According to the first plan, income might still be derived from money in savings banks, from stocks and bonds, and from the rent of land and buildings. But it would cease to be a serious source of inequality. For if the unearned increment of land values and natural resources were deflected to the State, if none but moderate profits were allowed from industry; and if, in addition, the right of inheritance and gift were sharply curtailed, there would be, after a generation, no large fortunes left or thereafter possible. A man might receive by legacy a moderate amount of money, a little land or property; by working efficiently and living simply he might add continually to his investments and so come to have an income measurably beyond his earnings. But he could not get wealth enough for investment to be freed in perpetuity from the necessity of earning his living; and inequalities of wealth could not become very great; no greater, perhaps, than would be consistent with the greatest happiness.

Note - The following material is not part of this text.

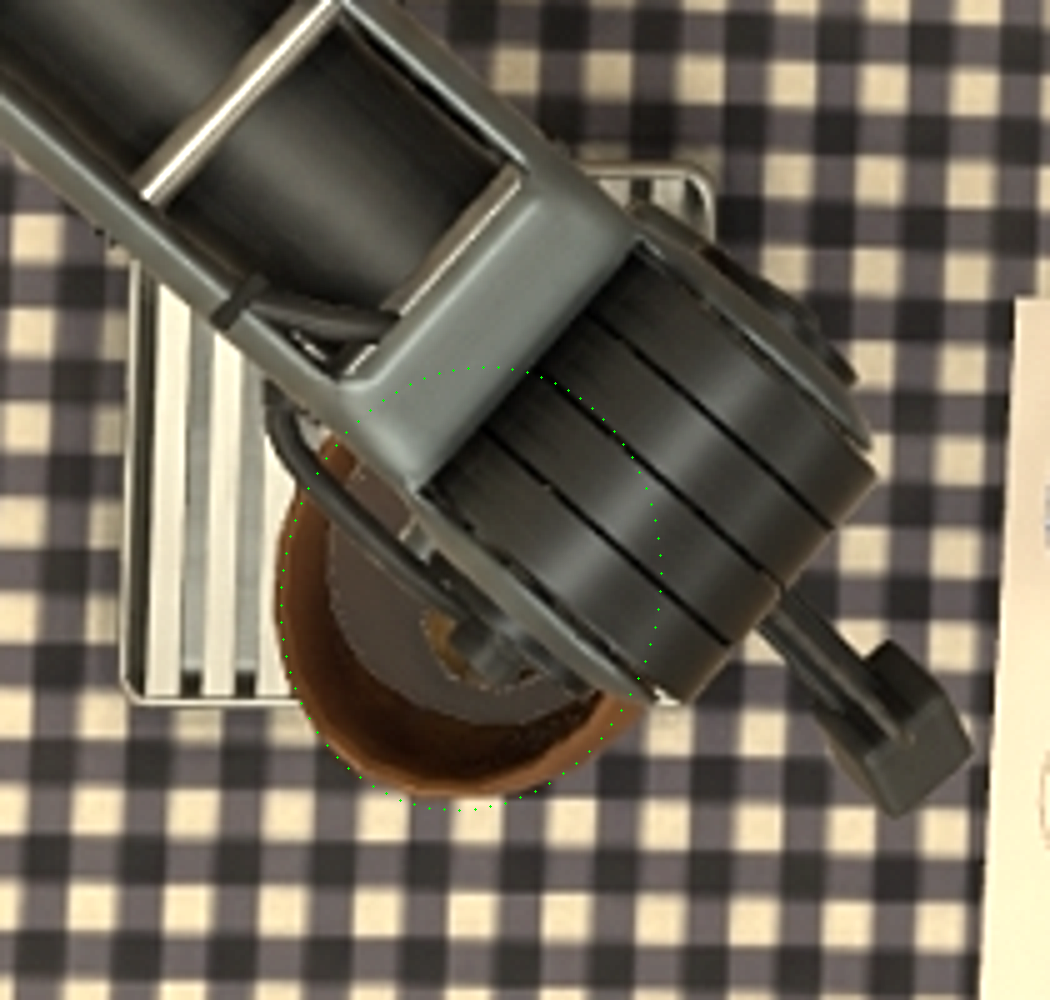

According to the socialistic plan, since all industry would be run by the State, on state provided capital, there would be no demand for a man's savings except for purely personal uses, no stocks and no bonds, no savings banks, except for the safe deposit of money and valuables. All interest might then be forbidden; and a man would save merely for future use, or to pass on to others, not for the sake of drawing a further income from his savings. All rent must then in fairness be forbidden also, except such payments as would be a fair return for improvements made, buildings constructed, with the cost of repairs, insurance, etc. This would result in all land being owned by the users, and do away with landlordism. The unearned increment would be so widely distributed that it would be needless, for purposes of equalizing distribution, to bother with it, though it might still be appropriated by the State as a means of increasing its revenue. This scheme would make it impossible for any one to live without earning his livelihood, except during such periods as his accumulated earnings would tide him over. It would, indeed, lessen the incentive to saving; but if it were buttressed by the provision of fair salaries for all and by universal insurance against illness, accident, old age, and death, there would no longer be much need of saving. This social order would be eminently just, leaving only such inequalities in wealth as would result from the differences in productive efficiency of different men, coupled with a moderate right of inheritance. Its practicability, however, hinges upon the general practicability of socialism, which must remain for the present an open question. [Footnote: F. W. Taussig, Principles of Economics, chap. 46; chap. 66, sec. 5; chap. 64, radical change as this lies beyond the range of immediate possibilities]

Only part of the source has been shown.